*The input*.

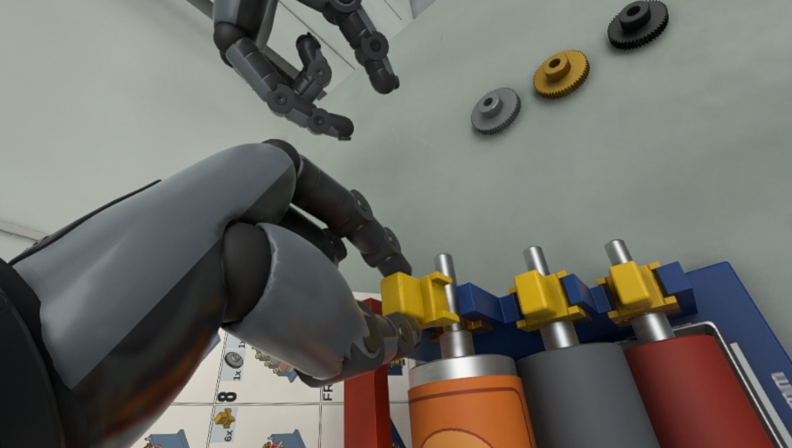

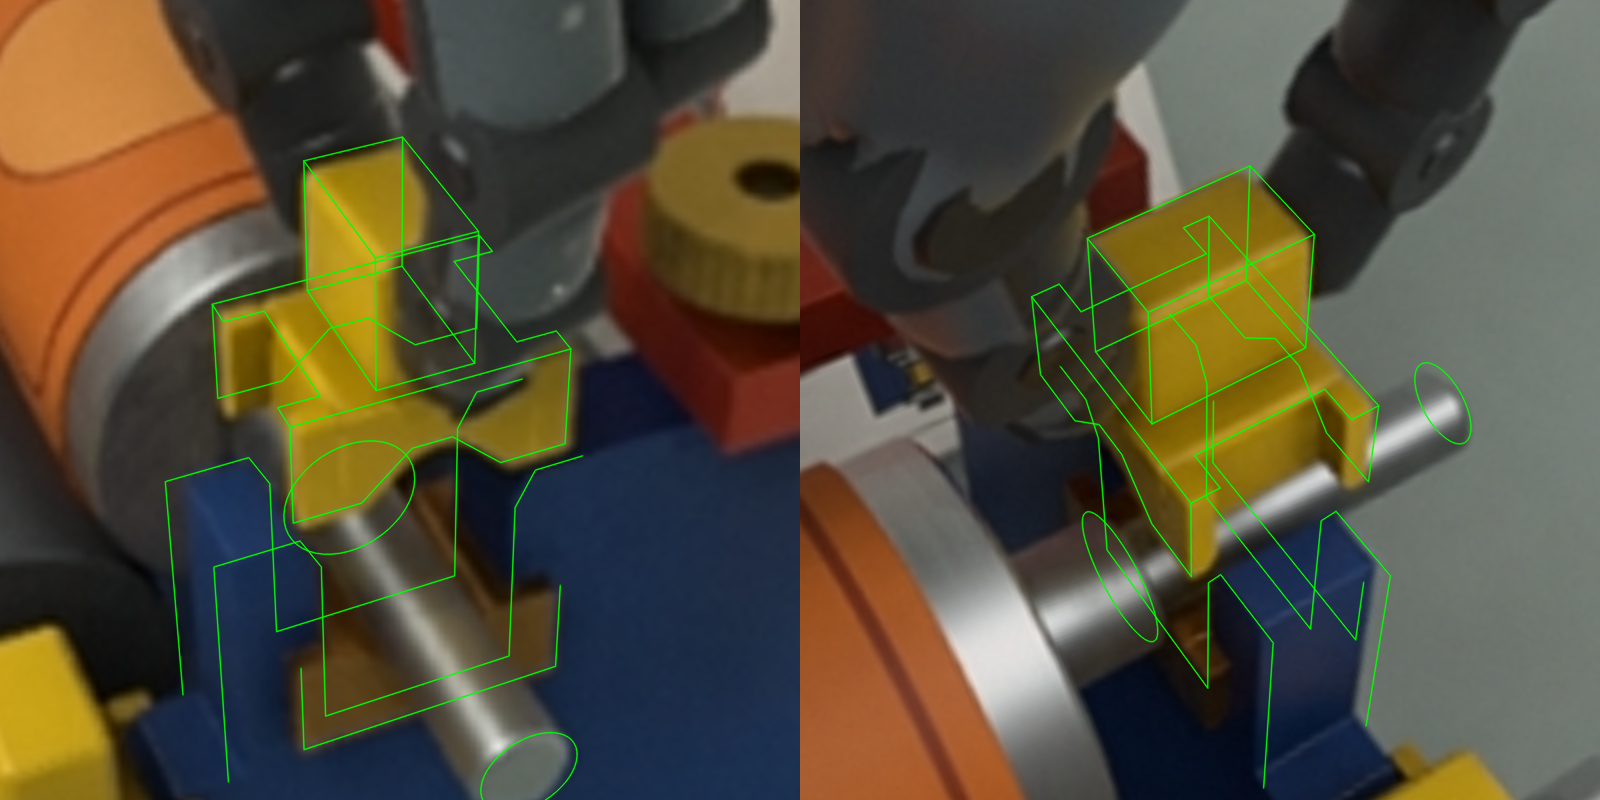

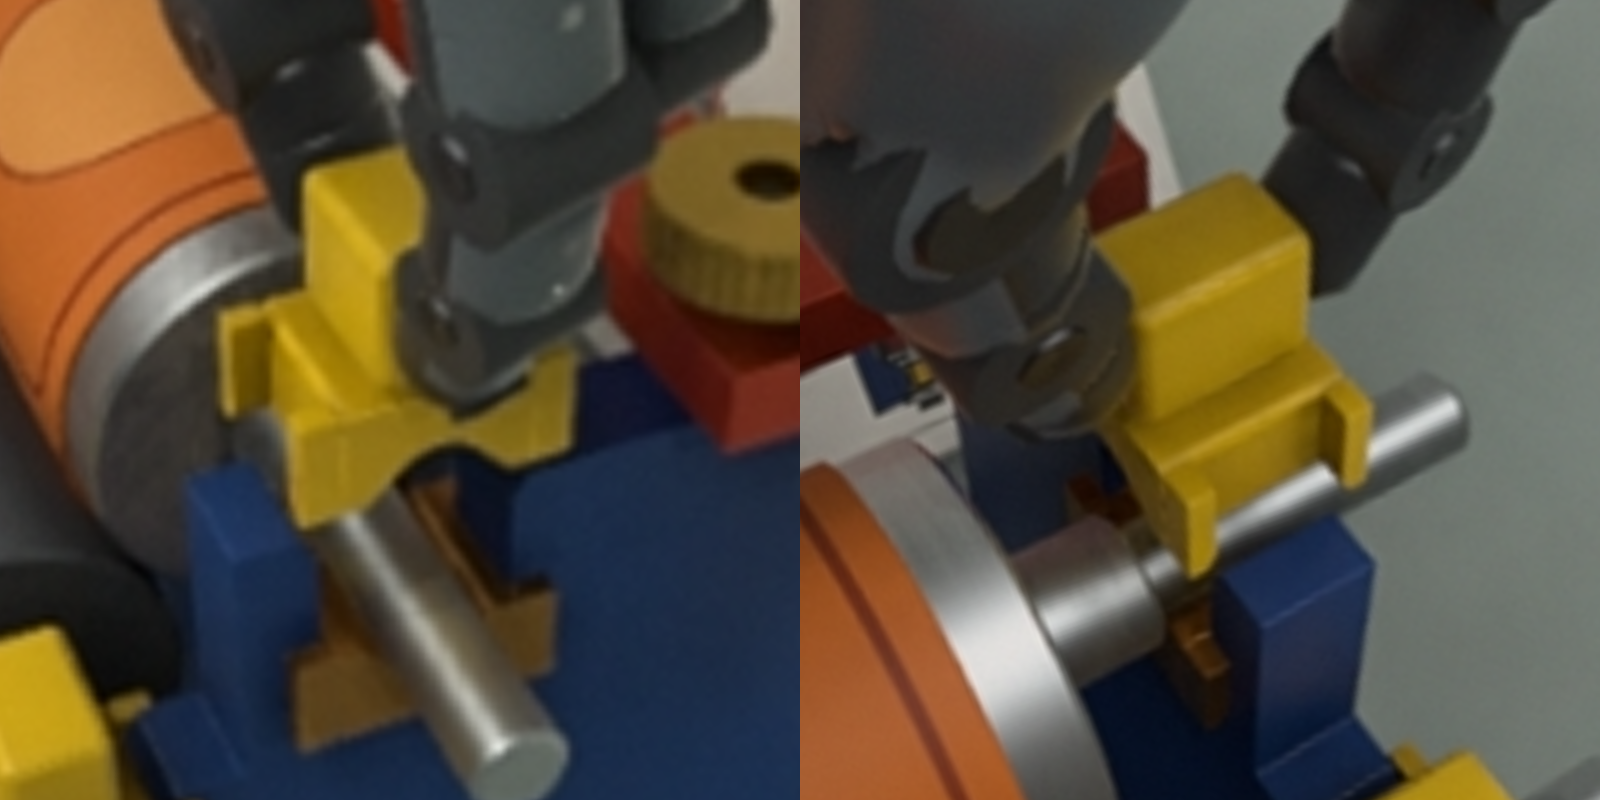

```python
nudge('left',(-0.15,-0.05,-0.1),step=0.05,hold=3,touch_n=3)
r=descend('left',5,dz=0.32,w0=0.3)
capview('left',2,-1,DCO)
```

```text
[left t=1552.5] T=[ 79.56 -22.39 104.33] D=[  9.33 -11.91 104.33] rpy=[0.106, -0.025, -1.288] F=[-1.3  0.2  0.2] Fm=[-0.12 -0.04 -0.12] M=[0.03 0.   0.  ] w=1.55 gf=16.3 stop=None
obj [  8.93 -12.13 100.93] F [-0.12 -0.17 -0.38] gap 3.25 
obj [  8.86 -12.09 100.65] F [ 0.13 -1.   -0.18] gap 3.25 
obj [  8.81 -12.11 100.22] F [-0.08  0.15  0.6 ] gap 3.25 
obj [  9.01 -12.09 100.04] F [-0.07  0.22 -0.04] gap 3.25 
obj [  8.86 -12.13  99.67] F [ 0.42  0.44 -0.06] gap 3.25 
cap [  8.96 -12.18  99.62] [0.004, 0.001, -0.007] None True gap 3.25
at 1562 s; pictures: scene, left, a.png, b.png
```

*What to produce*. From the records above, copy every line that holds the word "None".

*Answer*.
[left t=1552.5] T=[ 79.56 -22.39 104.33] D=[  9.33 -11.91 104.33] rpy=[0.106, -0.025, -1.288] F=[-1.3  0.2  0.2] Fm=[-0.12 -0.04 -0.12] M=[0.03 0.   0.  ] w=1.55 gf=16.3 stop=None
cap [  8.96 -12.18  99.62] [0.004, 0.001, -0.007] None True gap 3.25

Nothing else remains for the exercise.